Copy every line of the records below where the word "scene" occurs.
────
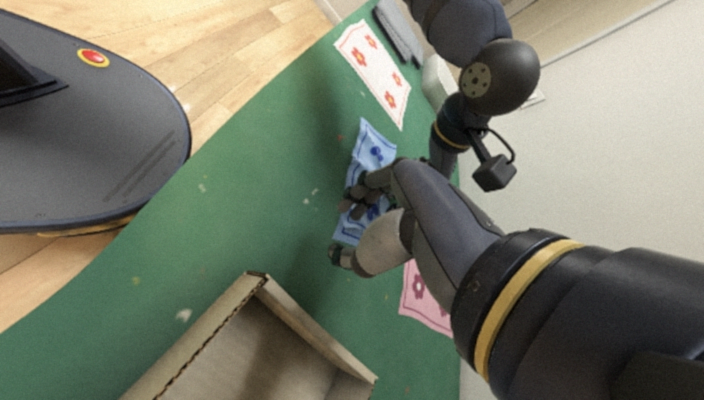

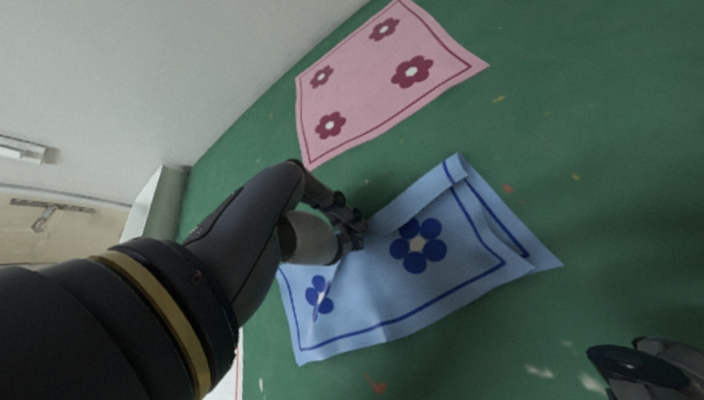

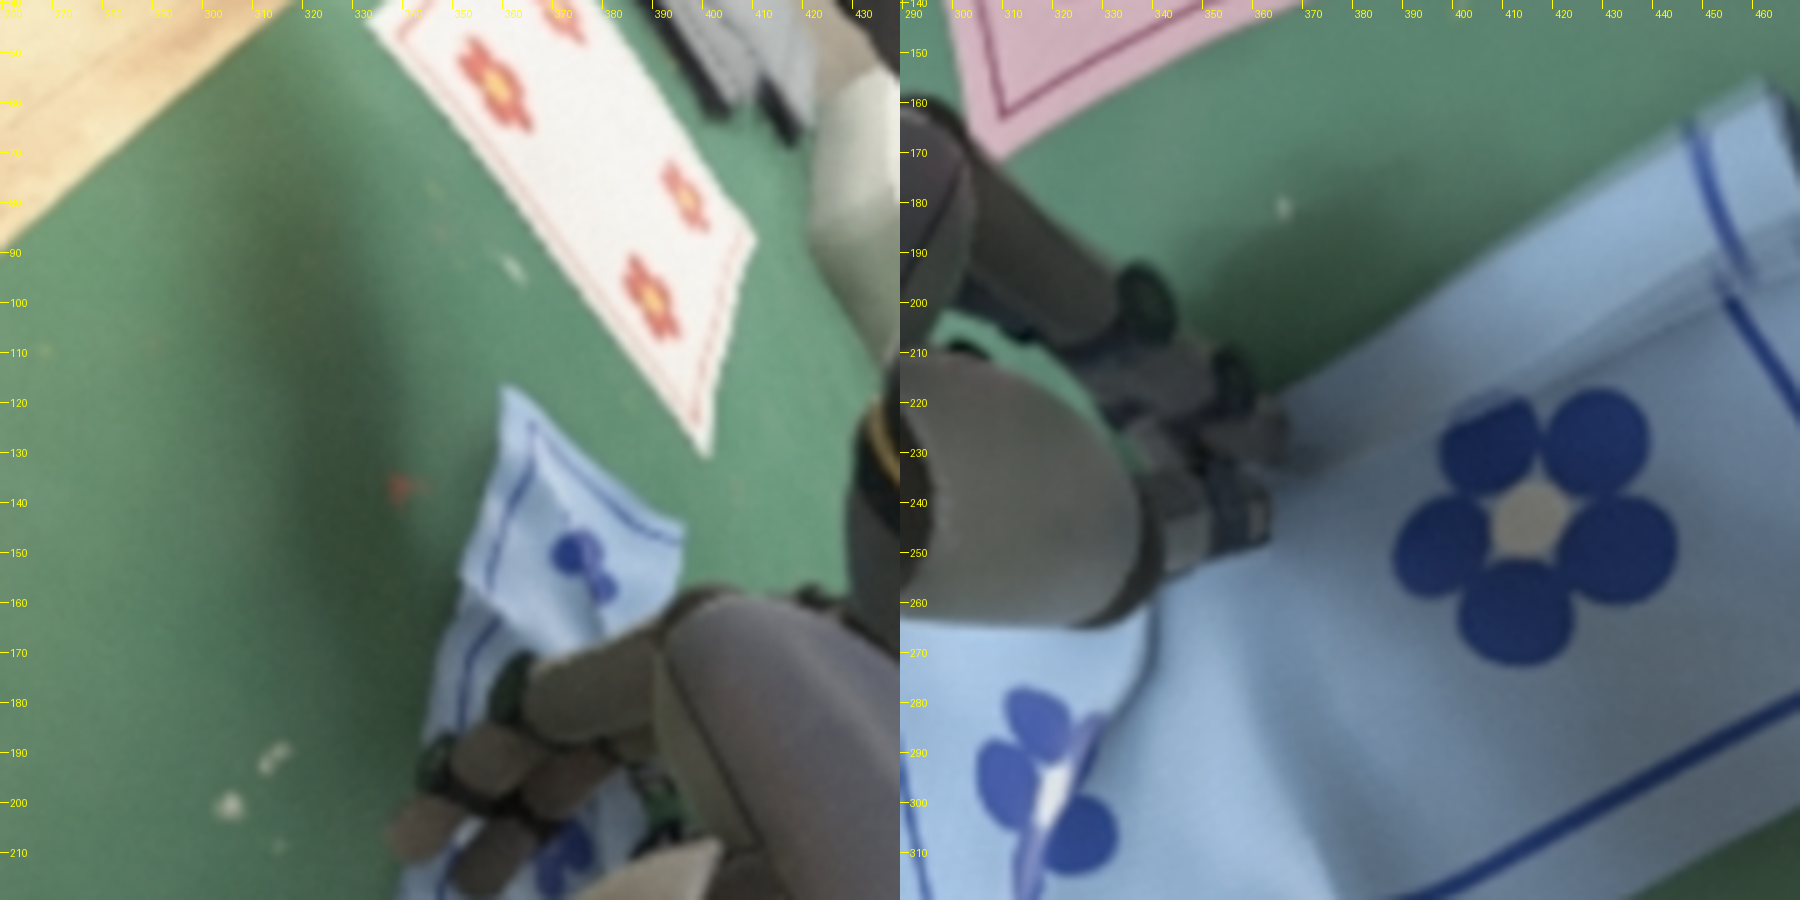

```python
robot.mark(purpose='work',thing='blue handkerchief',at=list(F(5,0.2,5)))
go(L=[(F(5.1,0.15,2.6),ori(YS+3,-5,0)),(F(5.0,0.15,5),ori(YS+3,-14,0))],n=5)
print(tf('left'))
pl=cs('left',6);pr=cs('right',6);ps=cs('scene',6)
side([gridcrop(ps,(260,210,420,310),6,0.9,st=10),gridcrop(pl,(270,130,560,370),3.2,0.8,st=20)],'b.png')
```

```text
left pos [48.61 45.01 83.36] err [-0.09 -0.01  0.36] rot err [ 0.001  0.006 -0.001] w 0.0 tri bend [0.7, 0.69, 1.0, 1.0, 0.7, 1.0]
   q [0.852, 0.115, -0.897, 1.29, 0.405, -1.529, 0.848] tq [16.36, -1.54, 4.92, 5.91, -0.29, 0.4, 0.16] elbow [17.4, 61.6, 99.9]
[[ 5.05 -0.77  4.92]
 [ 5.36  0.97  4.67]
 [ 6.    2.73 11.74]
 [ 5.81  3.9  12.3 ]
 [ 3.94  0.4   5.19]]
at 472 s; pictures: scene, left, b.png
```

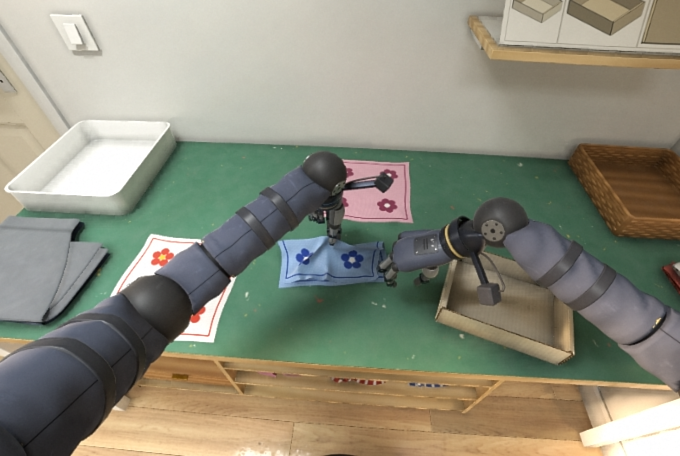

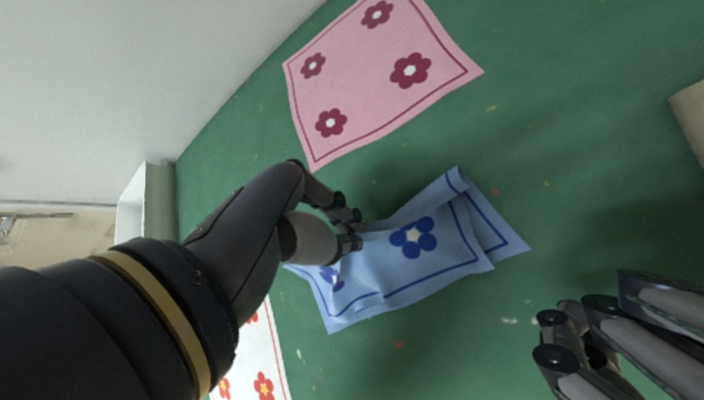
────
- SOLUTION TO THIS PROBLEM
pl=cs('left',6);pr=cs('right',6);ps=cs('scene',6)
at 472 s; pictures: scene, left, b.png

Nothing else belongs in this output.